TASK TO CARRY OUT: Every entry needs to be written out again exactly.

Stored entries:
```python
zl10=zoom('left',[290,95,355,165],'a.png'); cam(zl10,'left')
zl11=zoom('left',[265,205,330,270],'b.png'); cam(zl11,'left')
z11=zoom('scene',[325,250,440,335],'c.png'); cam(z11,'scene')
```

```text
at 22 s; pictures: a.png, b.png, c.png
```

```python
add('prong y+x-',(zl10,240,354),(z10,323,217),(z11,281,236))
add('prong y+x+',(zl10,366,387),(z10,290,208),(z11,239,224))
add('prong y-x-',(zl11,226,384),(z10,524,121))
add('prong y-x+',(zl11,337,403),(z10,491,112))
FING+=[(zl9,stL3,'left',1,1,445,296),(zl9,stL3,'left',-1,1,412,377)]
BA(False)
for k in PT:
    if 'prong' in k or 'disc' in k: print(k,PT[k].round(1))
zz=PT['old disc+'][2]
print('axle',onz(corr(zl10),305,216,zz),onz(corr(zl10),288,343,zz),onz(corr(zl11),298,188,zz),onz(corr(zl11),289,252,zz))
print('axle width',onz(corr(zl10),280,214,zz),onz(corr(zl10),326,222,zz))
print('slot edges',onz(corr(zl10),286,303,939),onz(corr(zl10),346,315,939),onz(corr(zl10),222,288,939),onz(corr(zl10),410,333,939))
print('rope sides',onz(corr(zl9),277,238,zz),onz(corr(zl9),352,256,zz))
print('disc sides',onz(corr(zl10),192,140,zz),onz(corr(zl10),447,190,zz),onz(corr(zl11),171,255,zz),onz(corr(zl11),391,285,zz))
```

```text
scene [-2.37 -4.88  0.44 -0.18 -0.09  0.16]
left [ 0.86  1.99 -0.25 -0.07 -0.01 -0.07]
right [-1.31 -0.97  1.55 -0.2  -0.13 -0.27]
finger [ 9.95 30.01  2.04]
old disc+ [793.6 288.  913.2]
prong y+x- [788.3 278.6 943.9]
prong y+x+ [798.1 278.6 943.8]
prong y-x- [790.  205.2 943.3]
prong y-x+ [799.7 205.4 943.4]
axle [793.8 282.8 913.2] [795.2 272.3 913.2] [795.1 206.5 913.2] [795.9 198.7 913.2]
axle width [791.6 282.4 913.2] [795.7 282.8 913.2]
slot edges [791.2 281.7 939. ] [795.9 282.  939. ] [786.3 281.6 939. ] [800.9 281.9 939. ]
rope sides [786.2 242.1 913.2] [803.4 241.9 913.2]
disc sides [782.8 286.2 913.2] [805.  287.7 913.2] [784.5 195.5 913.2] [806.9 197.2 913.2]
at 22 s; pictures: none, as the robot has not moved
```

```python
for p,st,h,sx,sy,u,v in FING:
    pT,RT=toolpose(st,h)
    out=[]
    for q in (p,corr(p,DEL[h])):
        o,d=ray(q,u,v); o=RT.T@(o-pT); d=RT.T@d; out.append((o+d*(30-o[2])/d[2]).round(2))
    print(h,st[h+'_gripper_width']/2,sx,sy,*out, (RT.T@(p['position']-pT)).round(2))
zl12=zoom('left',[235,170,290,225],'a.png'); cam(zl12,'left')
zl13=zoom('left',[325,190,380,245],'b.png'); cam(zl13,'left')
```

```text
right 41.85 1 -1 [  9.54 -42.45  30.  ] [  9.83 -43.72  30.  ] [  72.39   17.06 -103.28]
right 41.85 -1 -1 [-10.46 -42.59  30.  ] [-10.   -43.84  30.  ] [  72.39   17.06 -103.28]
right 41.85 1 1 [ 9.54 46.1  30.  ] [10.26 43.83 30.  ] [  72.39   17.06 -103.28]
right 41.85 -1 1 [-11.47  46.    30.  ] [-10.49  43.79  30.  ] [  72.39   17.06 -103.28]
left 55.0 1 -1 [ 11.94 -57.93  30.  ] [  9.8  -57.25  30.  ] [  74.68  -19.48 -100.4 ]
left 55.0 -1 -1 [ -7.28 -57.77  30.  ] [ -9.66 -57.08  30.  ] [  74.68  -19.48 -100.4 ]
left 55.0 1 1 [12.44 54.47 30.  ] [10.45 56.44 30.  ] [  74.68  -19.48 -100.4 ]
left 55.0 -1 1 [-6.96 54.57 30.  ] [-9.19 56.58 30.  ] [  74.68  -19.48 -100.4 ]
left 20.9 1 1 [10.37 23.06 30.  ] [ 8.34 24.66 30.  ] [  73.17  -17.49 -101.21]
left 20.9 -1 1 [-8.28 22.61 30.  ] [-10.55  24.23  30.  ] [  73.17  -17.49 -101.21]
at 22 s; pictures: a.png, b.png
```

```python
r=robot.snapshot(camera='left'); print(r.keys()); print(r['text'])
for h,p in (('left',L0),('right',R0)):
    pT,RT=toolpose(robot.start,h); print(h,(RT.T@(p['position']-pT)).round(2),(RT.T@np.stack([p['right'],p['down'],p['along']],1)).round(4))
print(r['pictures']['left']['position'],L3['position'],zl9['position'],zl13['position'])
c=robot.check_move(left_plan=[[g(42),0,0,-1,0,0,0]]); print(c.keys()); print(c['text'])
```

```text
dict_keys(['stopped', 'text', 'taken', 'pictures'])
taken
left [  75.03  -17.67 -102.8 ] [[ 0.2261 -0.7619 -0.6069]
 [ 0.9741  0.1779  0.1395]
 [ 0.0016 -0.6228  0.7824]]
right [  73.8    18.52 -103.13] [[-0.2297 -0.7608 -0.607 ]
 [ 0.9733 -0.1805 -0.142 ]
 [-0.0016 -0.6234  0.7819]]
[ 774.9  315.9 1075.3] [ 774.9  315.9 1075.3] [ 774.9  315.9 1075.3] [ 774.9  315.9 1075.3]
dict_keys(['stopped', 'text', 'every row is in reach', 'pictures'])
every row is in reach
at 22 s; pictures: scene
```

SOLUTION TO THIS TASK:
```python
zl10=zoom('left',[290,95,355,165],'a.png'); cam(zl10,'left')
zl11=zoom('left',[265,205,330,270],'b.png'); cam(zl11,'left')
z11=zoom('scene',[325,250,440,335],'c.png'); cam(z11,'scene')
```

```text
at 22 s; pictures: a.png, b.png, c.png
```

```python
add('prong y+x-',(zl10,240,354),(z10,323,217),(z11,281,236))
add('prong y+x+',(zl10,366,387),(z10,290,208),(z11,239,224))
add('prong y-x-',(zl11,226,384),(z10,524,121))
add('prong y-x+',(zl11,337,403),(z10,491,112))
FING+=[(zl9,stL3,'left',1,1,445,296),(zl9,stL3,'left',-1,1,412,377)]
BA(False)
for k in PT:
    if 'prong' in k or 'disc' in k: print(k,PT[k].round(1))
zz=PT['old disc+'][2]
print('axle',onz(corr(zl10),305,216,zz),onz(corr(zl10),288,343,zz),onz(corr(zl11),298,188,zz),onz(corr(zl11),289,252,zz))
print('axle width',onz(corr(zl10),280,214,zz),onz(corr(zl10),326,222,zz))
print('slot edges',onz(corr(zl10),286,303,939),onz(corr(zl10),346,315,939),onz(corr(zl10),222,288,939),onz(corr(zl10),410,333,939))
print('rope sides',onz(corr(zl9),277,238,zz),onz(corr(zl9),352,256,zz))
print('disc sides',onz(corr(zl10),192,140,zz),onz(corr(zl10),447,190,zz),onz(corr(zl11),171,255,zz),onz(corr(zl11),391,285,zz))
```

```text
scene [-2.37 -4.88  0.44 -0.18 -0.09  0.16]
left [ 0.86  1.99 -0.25 -0.07 -0.01 -0.07]
right [-1.31 -0.97  1.55 -0.2  -0.13 -0.27]
finger [ 9.95 30.01  2.04]
old disc+ [793.6 288.  913.2]
prong y+x- [788.3 278.6 943.9]
prong y+x+ [798.1 278.6 943.8]
prong y-x- [790.  205.2 943.3]
prong y-x+ [799.7 205.4 943.4]
axle [793.8 282.8 913.2] [795.2 272.3 913.2] [795.1 206.5 913.2] [795.9 198.7 913.2]
axle width [791.6 282.4 913.2] [795.7 282.8 913.2]
slot edges [791.2 281.7 939. ] [795.9 282.  939. ] [786.3 281.6 939. ] [800.9 281.9 939. ]
rope sides [786.2 242.1 913.2] [803.4 241.9 913.2]
disc sides [782.8 286.2 913.2] [805.  287.7 913.2] [784.5 195.5 913.2] [806.9 197.2 913.2]
at 22 s; pictures: none, as the robot has not moved
```

```python
for p,st,h,sx,sy,u,v in FING:
    pT,RT=toolpose(st,h)
    out=[]
    for q in (p,corr(p,DEL[h])):
        o,d=ray(q,u,v); o=RT.T@(o-pT); d=RT.T@d; out.append((o+d*(30-o[2])/d[2]).round(2))
    print(h,st[h+'_gripper_width']/2,sx,sy,*out, (RT.T@(p['position']-pT)).round(2))
zl12=zoom('left',[235,170,290,225],'a.png'); cam(zl12,'left')
zl13=zoom('left',[325,190,380,245],'b.png'); cam(zl13,'left')
```

```text
right 41.85 1 -1 [  9.54 -42.45  30.  ] [  9.83 -43.72  30.  ] [  72.39   17.06 -103.28]
right 41.85 -1 -1 [-10.46 -42.59  30.  ] [-10.   -43.84  30.  ] [  72.39   17.06 -103.28]
right 41.85 1 1 [ 9.54 46.1  30.  ] [10.26 43.83 30.  ] [  72.39   17.06 -103.28]
right 41.85 -1 1 [-11.47  46.    30.  ] [-10.49  43.79  30.  ] [  72.39   17.06 -103.28]
left 55.0 1 -1 [ 11.94 -57.93  30.  ] [  9.8  -57.25  30.  ] [  74.68  -19.48 -100.4 ]
left 55.0 -1 -1 [ -7.28 -57.77  30.  ] [ -9.66 -57.08  30.  ] [  74.68  -19.48 -100.4 ]
left 55.0 1 1 [12.44 54.47 30.  ] [10.45 56.44 30.  ] [  74.68  -19.48 -100.4 ]
left 55.0 -1 1 [-6.96 54.57 30.  ] [-9.19 56.58 30.  ] [  74.68  -19.48 -100.4 ]
left 20.9 1 1 [10.37 23.06 30.  ] [ 8.34 24.66 30.  ] [  73.17  -17.49 -101.21]
left 20.9 -1 1 [-8.28 22.61 30.  ] [-10.55  24.23  30.  ] [  73.17  -17.49 -101.21]
at 22 s; pictures: a.png, b.png
```

```python
r=robot.snapshot(camera='left'); print(r.keys()); print(r['text'])
for h,p in (('left',L0),('right',R0)):
    pT,RT=toolpose(robot.start,h); print(h,(RT.T@(p['position']-pT)).round(2),(RT.T@np.stack([p['right'],p['down'],p['along']],1)).round(4))
print(r['pictures']['left']['position'],L3['position'],zl9['position'],zl13['position'])
c=robot.check_move(left_plan=[[g(42),0,0,-1,0,0,0]]); print(c.keys()); print(c['text'])
```

```text
dict_keys(['stopped', 'text', 'taken', 'pictures'])
taken
left [  75.03  -17.67 -102.8 ] [[ 0.2261 -0.7619 -0.6069]
 [ 0.9741  0.1779  0.1395]
 [ 0.0016 -0.6228  0.7824]]
right [  73.8    18.52 -103.13] [[-0.2297 -0.7608 -0.607 ]
 [ 0.9733 -0.1805 -0.142 ]
 [-0.0016 -0.6234  0.7819]]
[ 774.9  315.9 1075.3] [ 774.9  315.9 1075.3] [ 774.9  315.9 1075.3] [ 774.9  315.9 1075.3]
dict_keys(['stopped', 'text', 'every row is in reach', 'pictures'])
every row is in reach
at 22 s; pictures: scene
```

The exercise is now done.